Personal Investing and Money Management

Mutual Funds 101

October 4, 2008

Mutual Fund is an investment company that pools the savings of many individual investors who share a common financial goal. These investors buy shares of a particular mutual fund that has a defined investment objectives and investment strategies. The price of a mutual fund share is its net asset (total assets less total liabilities) divided by the number of shares outstanding. This figure computed and published daily, is the mutual fund’s Net Asset Value Per Share (NAVPS).

(..whatever Yaya..)

I am thinking to invest again in Mutual Funds in Sun Life Equity Bond. I joined last year and pulled my money out after six months. Coz I needed badly the cash. With the market status today on the financial crisis, i do not notice any big deflation of NAVPS published daily in www.pse.com.ph (Mutual Fund Section).

It is good to joined when the NAVPS is low so that you can have more shares. I will find timing if NAVPS will go down slightly.

Having a diversified portfolio in Mutual Funds is letting your money grow with risk but without sweat. Letting the money work for you!  When I pulled out the funds I earned Php 1k+ on Php 10k worth of shares. Not bad at all.

Current Sun Life Properity Phil. Equity Fund goes high from Sept 25 to Oct 2. I am just waiting for the timing when good to invest again.

Involving in Mutual Funds have risk - low, medium, and high. Respectively it is Bond, Balanced, and Phil Equity Fund. Read more here Sun Life Prosperity Funds Profiles. If you want to park your cash just like savings you can have it in Mutual Funds Money Market.  You can withdraw it anytime just like ordinary savings in the bank and the interest is included.

Here are the sample computations on the interest you earn on this different type of funds:

NAVPS (Sept 25 to Oct 2) - source www.pse.com.ph - Sun Life Prosperity Fund

————————————————————————————— 

Sample Fund        Sept 25  | Sept 26 |  Sept 29 |  Sept 30 |  Sept 25

————————————————————————————— 

Bond Fund               1.9157   1.9108    1.9157      1.9164       1.9149 

Balanced Fund       1.8469    1.8306   1.8399       1.8410       1.8375

Equity Fund              1.6088   1.5881   1.5881       1.5979       1.5957

Money Market Fund  1.0927 1.0763  1.0762        1.0760       1.0759

————————————————————————————- 

The table above shows the different NAVPS on each fund. Some fund goes up low and some goes up high. Lets compute on the shares if we will try to invest: 

Sample investment is Php 10,000.00 on Sept 25.
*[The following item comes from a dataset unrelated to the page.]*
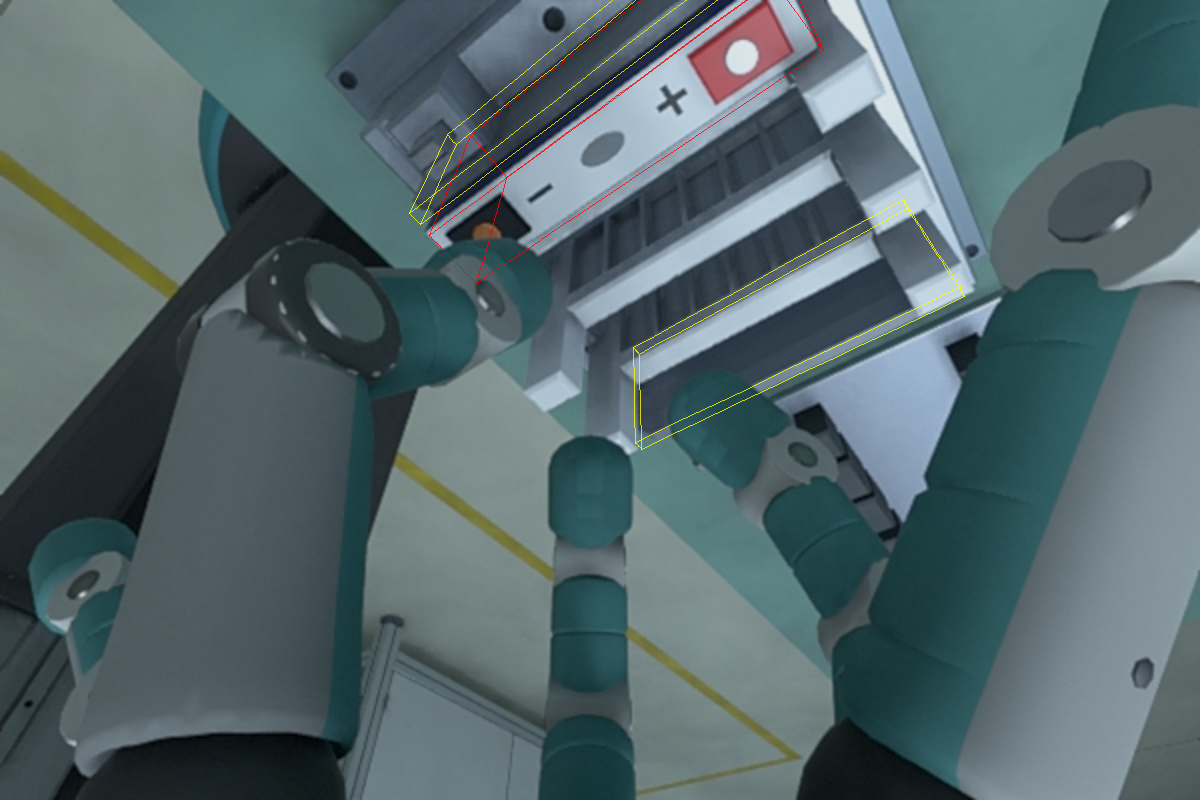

The formula to get the number of shares you will have each fund are:

      Investment Amount  divided by NAVPS  =  Number of Shares

 

For Bond Fund: 10,000 / 1.9149 = 5,222.20 shares 

For Balanced Fund :  10,000 / 1.8375 = 5,442.18 shares

For. Equity Fund:  10,000 / 1.5957 =  6,266.84 shares

For Money Market Fund: 10,000 / 1.0759 = 9, 294.54 shares

 

To get the current earnings you will have for Oct 2, here is the formula

   Number of Shares x NAVPS  = Investments for Liquidity

 

For Bond Fund:    5,222.20 shares x 1.9157 = Php 10, 004.17 

For Balanced Fund:  5,442.18 shares x 1.8469 =  Php 10, 051.16

For  Equity Fund:  6,266.84 shares x  1.6088 =  Php 10, 082.09

For Money Market Fund:  9, 294.54 shares x 1.0927 =  Php 10,156.143858

 

As you can see the total money you wlll have in each fund earns different interest on the same 5-day NAVPS.  Each fund has different risk. As stated, the low risk fund is Bond Fund, the medium risk is  Balance Fund, the high risk is Equity Fund.   Take note, the NAVPS will not usually go up. it goes low unexpectedly.

If you notice the Money Market Fund is performing well today. It earns more thant 10% on its 5-day investment. You can not get this in any bank.   
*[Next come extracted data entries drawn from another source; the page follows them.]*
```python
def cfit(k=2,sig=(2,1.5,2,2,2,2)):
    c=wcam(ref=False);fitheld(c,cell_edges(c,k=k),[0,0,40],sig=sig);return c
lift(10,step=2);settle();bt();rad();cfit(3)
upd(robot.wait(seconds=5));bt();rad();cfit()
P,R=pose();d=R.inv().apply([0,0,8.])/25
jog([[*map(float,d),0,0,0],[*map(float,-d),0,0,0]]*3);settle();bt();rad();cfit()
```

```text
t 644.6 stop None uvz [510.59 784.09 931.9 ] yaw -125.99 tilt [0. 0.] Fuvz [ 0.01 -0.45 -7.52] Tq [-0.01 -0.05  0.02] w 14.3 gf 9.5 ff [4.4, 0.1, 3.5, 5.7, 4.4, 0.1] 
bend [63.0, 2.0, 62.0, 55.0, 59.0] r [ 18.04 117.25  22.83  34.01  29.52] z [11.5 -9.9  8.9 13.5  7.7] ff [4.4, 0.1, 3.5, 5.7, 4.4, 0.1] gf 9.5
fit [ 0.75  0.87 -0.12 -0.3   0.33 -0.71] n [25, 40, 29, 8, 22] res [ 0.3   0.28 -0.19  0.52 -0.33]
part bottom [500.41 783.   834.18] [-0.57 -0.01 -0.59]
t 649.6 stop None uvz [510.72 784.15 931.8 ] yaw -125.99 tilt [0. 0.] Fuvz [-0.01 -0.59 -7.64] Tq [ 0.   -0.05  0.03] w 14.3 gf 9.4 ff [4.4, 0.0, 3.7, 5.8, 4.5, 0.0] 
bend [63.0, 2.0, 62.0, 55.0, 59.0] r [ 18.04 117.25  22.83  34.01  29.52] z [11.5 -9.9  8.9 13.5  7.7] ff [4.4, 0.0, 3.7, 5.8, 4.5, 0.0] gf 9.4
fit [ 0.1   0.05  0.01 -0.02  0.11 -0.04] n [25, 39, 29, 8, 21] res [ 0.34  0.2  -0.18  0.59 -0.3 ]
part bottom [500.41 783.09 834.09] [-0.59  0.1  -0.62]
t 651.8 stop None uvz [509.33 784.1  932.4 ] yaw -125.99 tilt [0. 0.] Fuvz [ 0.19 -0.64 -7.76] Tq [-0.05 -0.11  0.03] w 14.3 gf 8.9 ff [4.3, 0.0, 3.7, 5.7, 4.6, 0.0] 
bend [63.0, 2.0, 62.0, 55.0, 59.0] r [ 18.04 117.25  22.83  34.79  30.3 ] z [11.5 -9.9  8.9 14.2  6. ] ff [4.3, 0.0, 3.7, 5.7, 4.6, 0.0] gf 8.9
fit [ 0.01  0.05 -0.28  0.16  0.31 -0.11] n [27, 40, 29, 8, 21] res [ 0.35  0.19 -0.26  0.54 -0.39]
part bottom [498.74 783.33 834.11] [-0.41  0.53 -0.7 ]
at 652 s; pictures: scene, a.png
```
We cannot predict how the mutual fund perform next days. 

Their is also a no-risk type of investment - Time Deposit. I recently applied in BPI DIrect and surely earn on 35 days term amounting to 25 pesos! lol. I will use this as a revolving fund / compounding interest / reinvesting the cash return for several decades. (^_^)
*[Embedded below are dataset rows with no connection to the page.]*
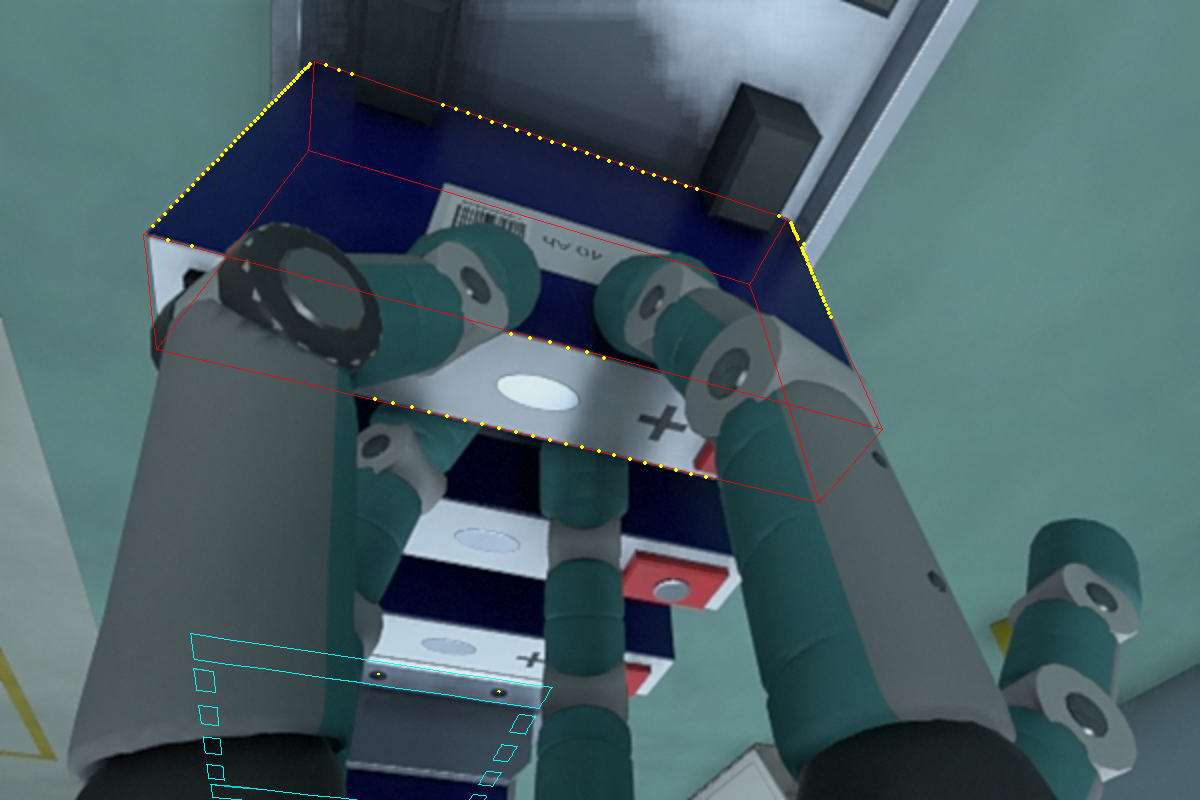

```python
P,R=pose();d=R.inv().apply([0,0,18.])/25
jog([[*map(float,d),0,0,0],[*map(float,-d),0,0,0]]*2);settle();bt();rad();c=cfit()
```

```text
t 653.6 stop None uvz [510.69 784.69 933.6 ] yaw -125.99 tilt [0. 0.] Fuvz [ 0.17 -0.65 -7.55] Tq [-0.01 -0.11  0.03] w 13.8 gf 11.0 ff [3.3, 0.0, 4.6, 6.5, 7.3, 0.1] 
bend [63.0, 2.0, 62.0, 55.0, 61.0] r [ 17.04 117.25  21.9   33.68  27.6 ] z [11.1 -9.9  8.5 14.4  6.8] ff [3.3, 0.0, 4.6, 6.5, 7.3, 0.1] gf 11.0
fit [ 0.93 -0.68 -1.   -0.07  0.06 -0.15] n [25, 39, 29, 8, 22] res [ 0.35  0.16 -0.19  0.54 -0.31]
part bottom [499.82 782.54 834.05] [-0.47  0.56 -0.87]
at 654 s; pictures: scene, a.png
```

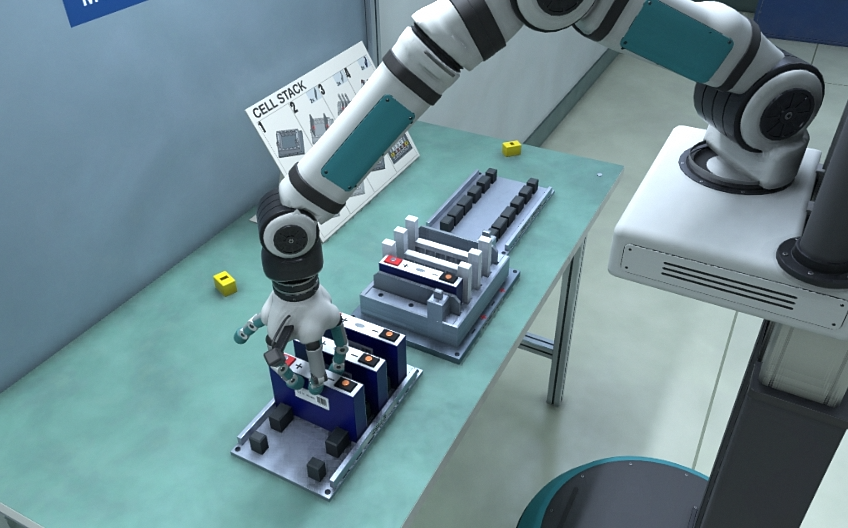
In investing your money, put it mind these quotations:

   The higher the risk, the higher the returns.

 And

Don’t put all your eggs in one basket.

is a idiomatic phrase meaning that one should not focus all his or her resources on one hope, possibility or avenue of success.

Have your money or savings diversified not just one portfolio investments.